Durante poco más de setenta años
el PRI gobernó en México, el territorio del Jean Maninat águila y la serpiente,
y el país se ganó un lugar relevante en Latinoamérica y el mundo. Sus
escritores, ensayistas, artistas plásticos, arquitectos, sus casas editoriales,
cineastas, comediantes, mariachis, cantantes, compositores, y enmascarados de
la lucha libre, embrujaron el imaginario del continente y en algún momento, de
una manera u otra, todos fuimos mexicanos.
El PRI apapachó a las mentes más
brillantes (y mire usted que eran brillantes), y los hizo embajadores, gestores
de la cultura, editores, y les dio un espacio para respirar y crear. Fue,
además, tierra de resguardo para miles de
perseguidos políticos de toda índole y nacionalidad, incluyendo a tantos
demócratas venezolanos. Pero era un sistema político corroído por un déficit
democrático tan monumental, como su propia historia. Vargas Llosa, en una
afectación impropia de su mesurado lenguaje lo calificó como: la dictadura
perfecta. Ni lo uno, ni lo otro, sino todo lo contrario. Era un partido-Estado
paternalista convencido de que su supremacía garantizaba el bienestar de sus
gobernados. El ogro filantrópico lo denominó Octavio Paz.
Probablemente no ha habido, en el
recuento de los días, una comarca que
haya apostado tanto, y sufrido tanto, como Latinoamérica, en medio de
condiciones inhóspitas, para intentar encarnar el concepto de libertad que
acunaron, en su momento, Europa y sus adelantados vástagos gringos. Rómulo
Betancourt, Víctor Raúl Haya de la Torre, José “Pepe” Figueres, y tantos otros,
apostaron por la creación de sociedades democráticas, respetuosas de la
división de poderes y sustentadas en el sufragio universal, libre y soberano.
Era una envite temerario, realizado bajo la impronta de la revolución
bolchevique, en sus momentos iniciales, y luego, contra el influjo a fuego
cerrado de la revolución cubana. Hoy el empeño parece baladí, pero, entonces,
constituyó una hazaña política e intelectual de dimensiones mayores.

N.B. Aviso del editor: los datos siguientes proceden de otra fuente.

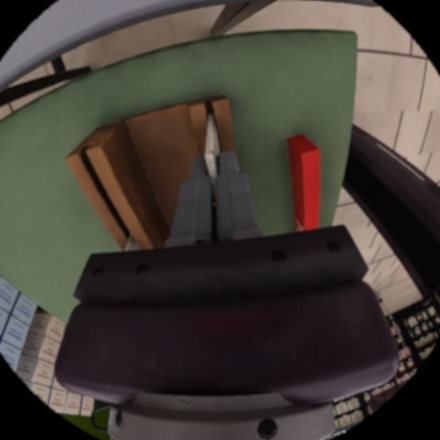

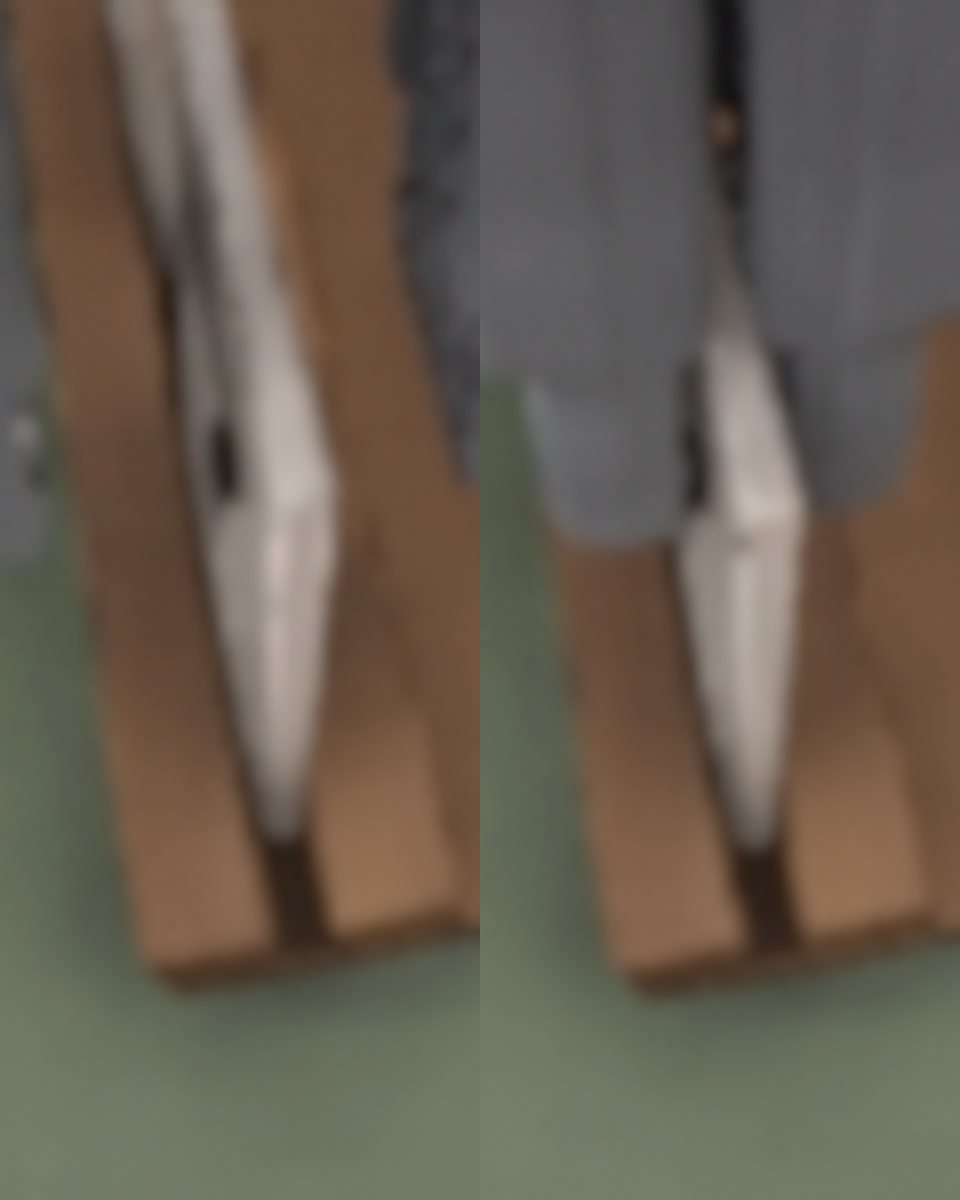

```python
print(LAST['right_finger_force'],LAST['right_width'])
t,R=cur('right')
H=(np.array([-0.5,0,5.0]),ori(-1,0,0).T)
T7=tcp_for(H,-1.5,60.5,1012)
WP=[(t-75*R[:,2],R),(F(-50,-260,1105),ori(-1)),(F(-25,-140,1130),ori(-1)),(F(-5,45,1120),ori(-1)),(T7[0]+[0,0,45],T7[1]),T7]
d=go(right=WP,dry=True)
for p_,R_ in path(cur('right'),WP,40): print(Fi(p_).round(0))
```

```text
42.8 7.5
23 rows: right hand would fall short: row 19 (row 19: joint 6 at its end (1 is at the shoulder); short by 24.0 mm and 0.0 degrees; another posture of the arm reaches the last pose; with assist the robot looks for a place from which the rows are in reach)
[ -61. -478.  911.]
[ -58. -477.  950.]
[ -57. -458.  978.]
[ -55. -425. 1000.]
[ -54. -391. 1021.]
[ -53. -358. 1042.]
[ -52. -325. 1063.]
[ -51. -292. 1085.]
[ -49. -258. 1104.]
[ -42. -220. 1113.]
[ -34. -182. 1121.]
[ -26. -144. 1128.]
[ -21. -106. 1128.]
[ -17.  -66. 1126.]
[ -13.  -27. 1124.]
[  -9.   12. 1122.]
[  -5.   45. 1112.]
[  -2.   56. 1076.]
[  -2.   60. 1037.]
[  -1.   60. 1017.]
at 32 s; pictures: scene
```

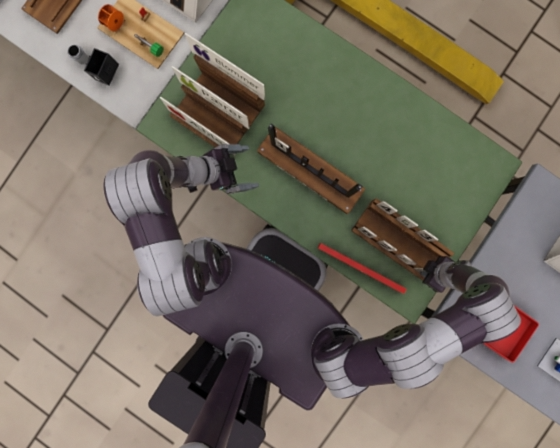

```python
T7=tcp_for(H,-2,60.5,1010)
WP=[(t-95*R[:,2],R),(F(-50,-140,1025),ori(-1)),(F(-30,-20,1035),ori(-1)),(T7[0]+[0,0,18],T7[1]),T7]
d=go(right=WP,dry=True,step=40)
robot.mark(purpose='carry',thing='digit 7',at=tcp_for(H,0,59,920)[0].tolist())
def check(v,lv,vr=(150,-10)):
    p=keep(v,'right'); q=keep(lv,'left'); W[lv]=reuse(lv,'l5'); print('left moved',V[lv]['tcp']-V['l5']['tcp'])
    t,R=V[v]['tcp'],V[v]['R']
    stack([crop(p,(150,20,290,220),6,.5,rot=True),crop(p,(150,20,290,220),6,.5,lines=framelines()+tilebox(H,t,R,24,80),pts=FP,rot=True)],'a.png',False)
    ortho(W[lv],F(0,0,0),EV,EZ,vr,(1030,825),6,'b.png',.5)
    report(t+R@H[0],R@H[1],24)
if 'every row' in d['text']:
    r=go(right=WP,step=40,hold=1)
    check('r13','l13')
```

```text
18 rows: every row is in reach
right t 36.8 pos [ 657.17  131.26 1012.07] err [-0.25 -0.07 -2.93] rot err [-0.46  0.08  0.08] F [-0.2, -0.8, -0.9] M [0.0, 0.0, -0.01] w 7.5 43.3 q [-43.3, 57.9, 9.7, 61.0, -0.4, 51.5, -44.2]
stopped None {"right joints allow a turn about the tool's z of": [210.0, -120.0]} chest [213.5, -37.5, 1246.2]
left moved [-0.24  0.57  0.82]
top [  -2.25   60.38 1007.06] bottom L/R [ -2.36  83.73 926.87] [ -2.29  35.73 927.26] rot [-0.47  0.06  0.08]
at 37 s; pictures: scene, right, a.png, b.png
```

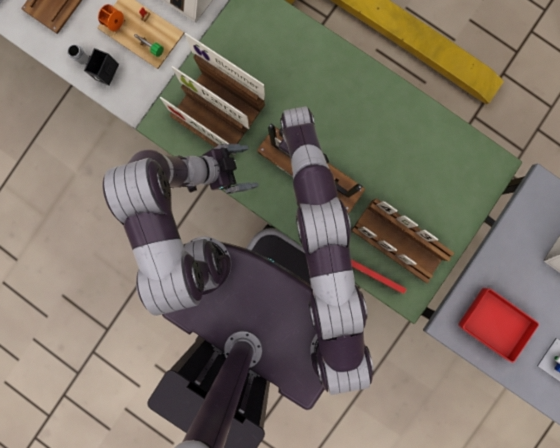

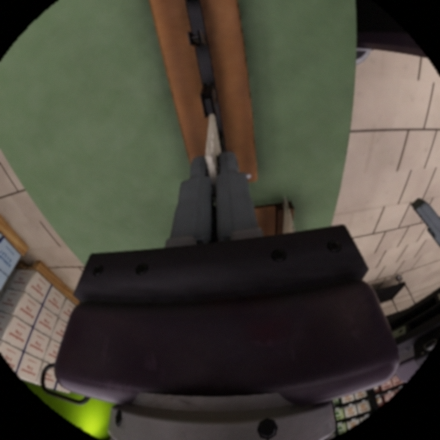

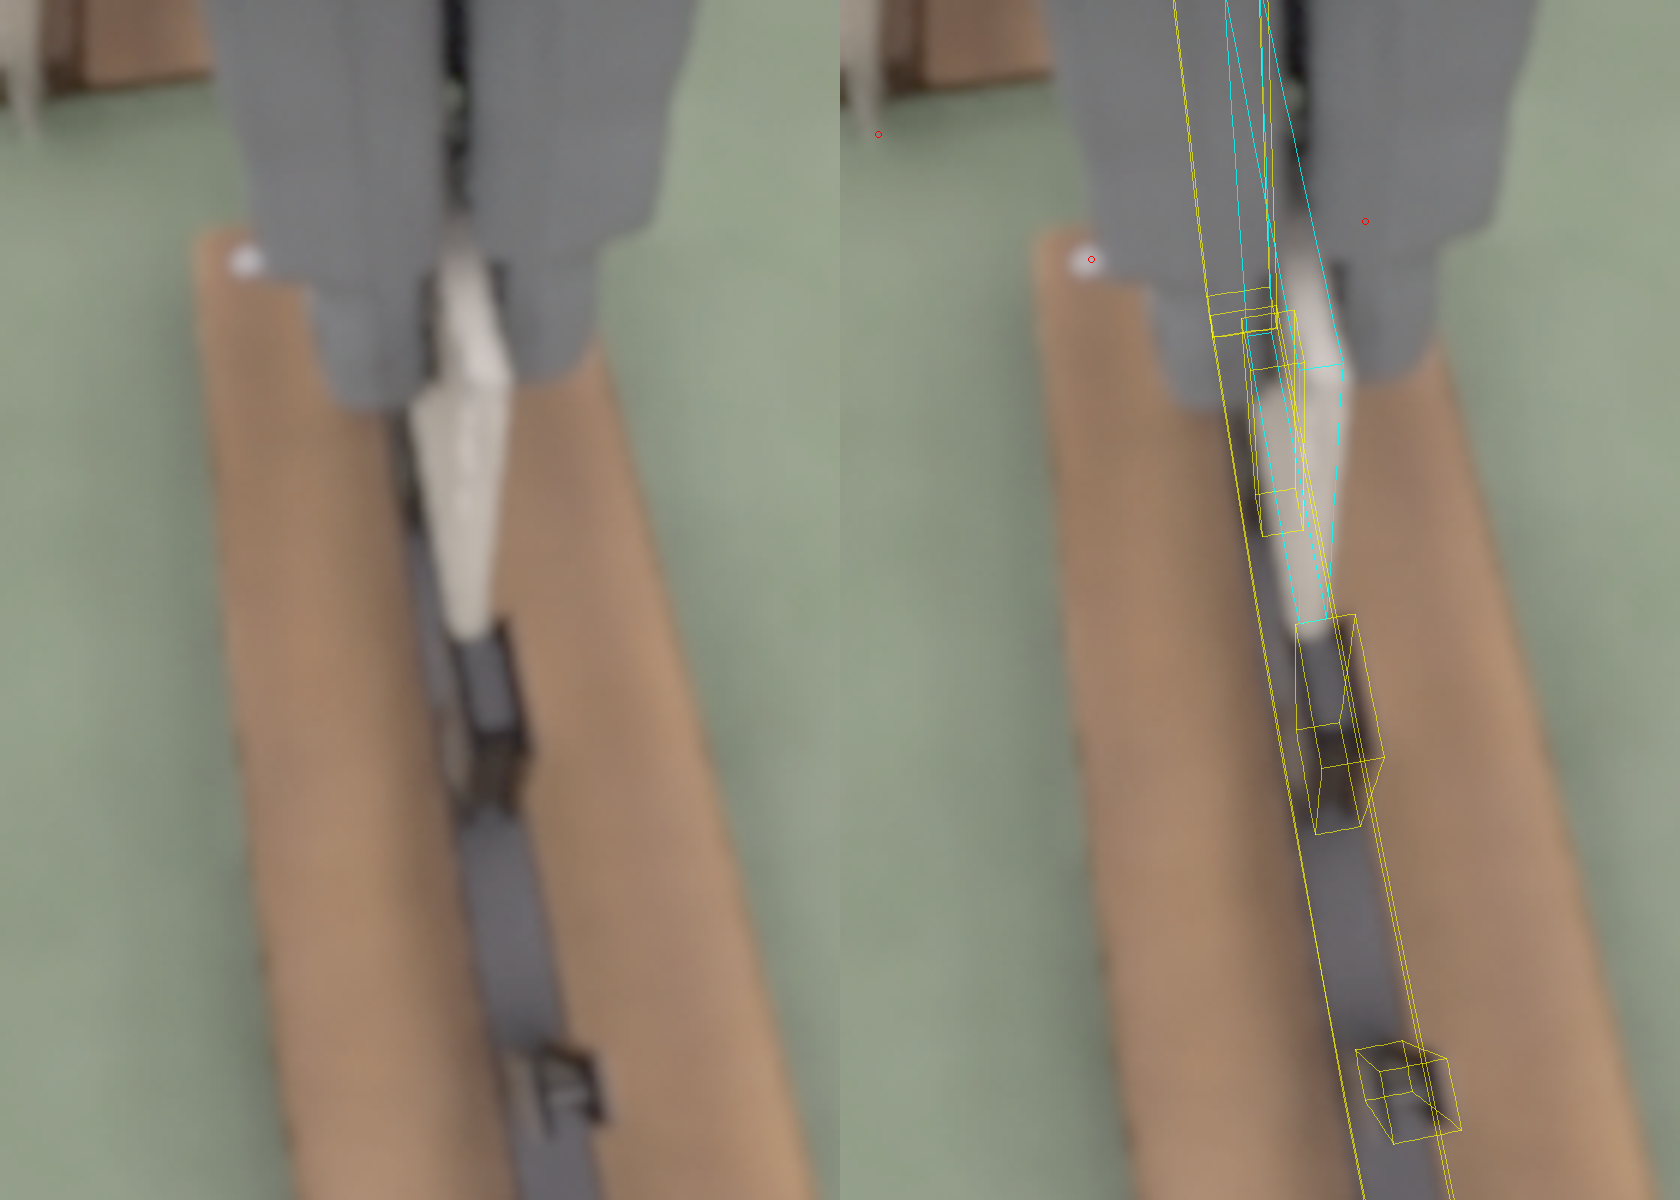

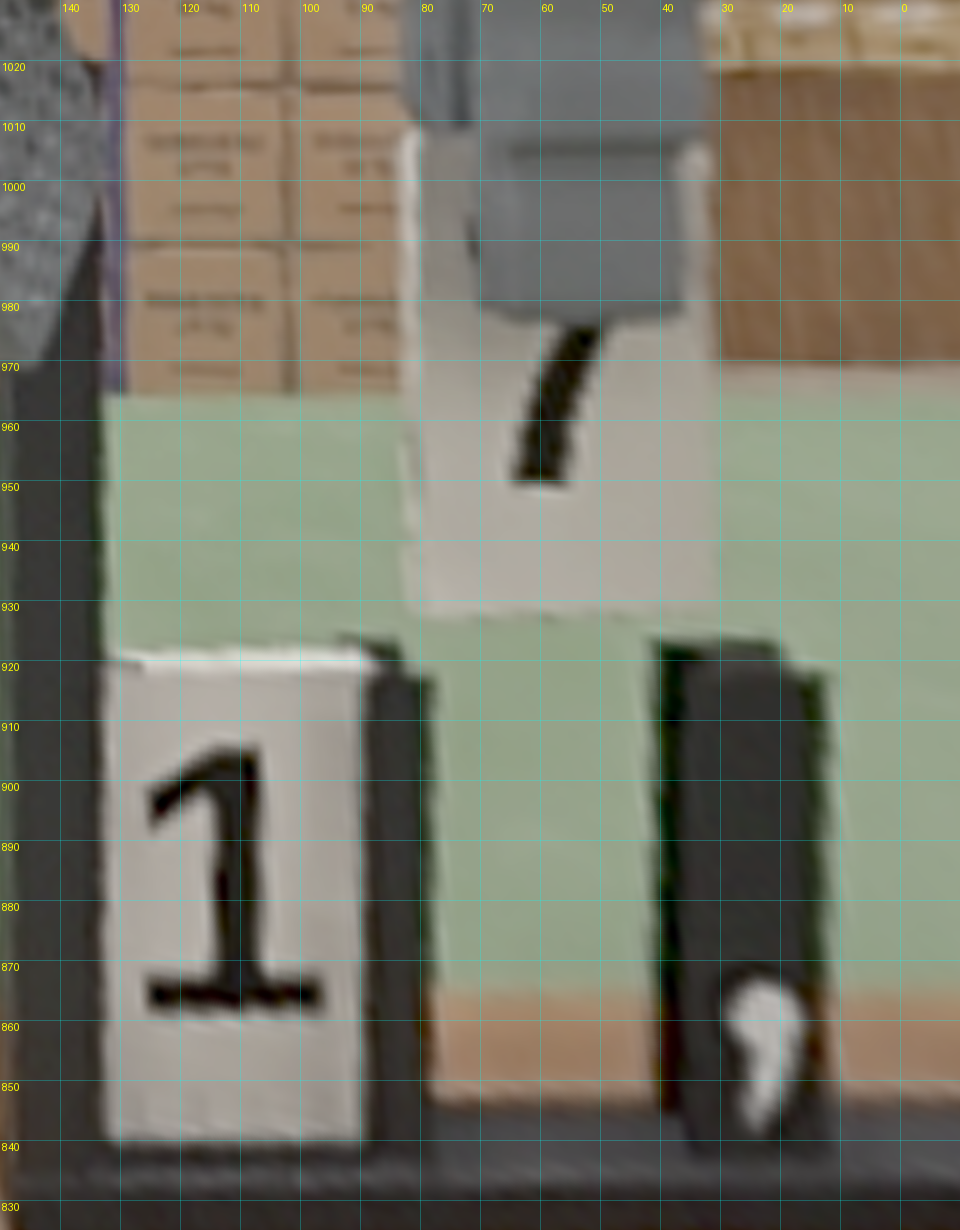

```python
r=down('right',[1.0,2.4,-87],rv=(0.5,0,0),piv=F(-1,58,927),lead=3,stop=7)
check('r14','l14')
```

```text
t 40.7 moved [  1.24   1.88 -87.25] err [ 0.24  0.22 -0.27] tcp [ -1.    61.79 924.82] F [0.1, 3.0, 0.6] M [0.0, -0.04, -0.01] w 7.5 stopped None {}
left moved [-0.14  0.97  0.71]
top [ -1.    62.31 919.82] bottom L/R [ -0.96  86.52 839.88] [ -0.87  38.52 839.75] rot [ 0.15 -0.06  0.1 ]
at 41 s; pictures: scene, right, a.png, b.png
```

Lamentablemente, la viveza pragmática reinante los ha ido “pateandito”, como
quien no quiere la cosa, bajo la alfombra donde se esconden a los parientes
indeseados. El recuerdo de los viejos fundadores de la democracia
latinoamericana no perturba las reuniones de las agrupaciones
intergubernamentales que han proliferado últimamente, como hongos salvajes, más
atenta en cobijar las zancadillas de sus mandantes, que propiciar el vigor
democrático del continente.
Entre gobernantes que alientan su
propia intermitencia en el poder -un período sí, otro no, como si más nadie
pudiera estar a la altura de acometer la tarea- y quienes piensan que están
destinados a gobernar para siempre, ambos en el supuesto de que es para bien de
sus sociedades, la democracia, en Latinoamérica, desfallece con la conformidad
de sus élites, sus votantes y la comunidad internacional.
La calidad democrática de las
sociedades poco importa, si los desempeños económicos retintinean con
carreteras pavimentadas, gracias a los altos precios del petróleo, como es el
caso de Ecuador. Si me dan un pajilla para respirar bajo el agua y mantener mis negocios, poco importa que el presidente, Evo
Morales, se reelija por tercera vez, con el voto otrora altivo y desafiante de
la Media Luna boliviana. Si canto glorias y desdichas acerca de los derechos
humanos, proclamo la primacía de la sociedad abierta y globalizada, y le doy la
mano sin chistar al presidente de China, -una sociedad despellejada entre Louis
Vuitton y la represión política-, estoy haciendo mi homework globalizador a
favor de las empresas de mi país. Al fin y al cabo, la democracia es un
“problema interno de cada país”.
En Venezuela un grupo de
malogrados herederos de un sueño arcaico y destructor, asumen que su destino es
replicarlo para siempre, contra todo indicio del fracaso anunciado y
verificado. Nadie dirá “esta boca es mía” a nivel de los gobiernos de la
región, porque la valentía Democrática
-así con D mayúscula y anoréxica- está enterrada con los huesos húmeros
de los varones y mujeres que en esta región del planeta se atrevieron a
preguntar alguna vez: ¿a quién le importa la democracia?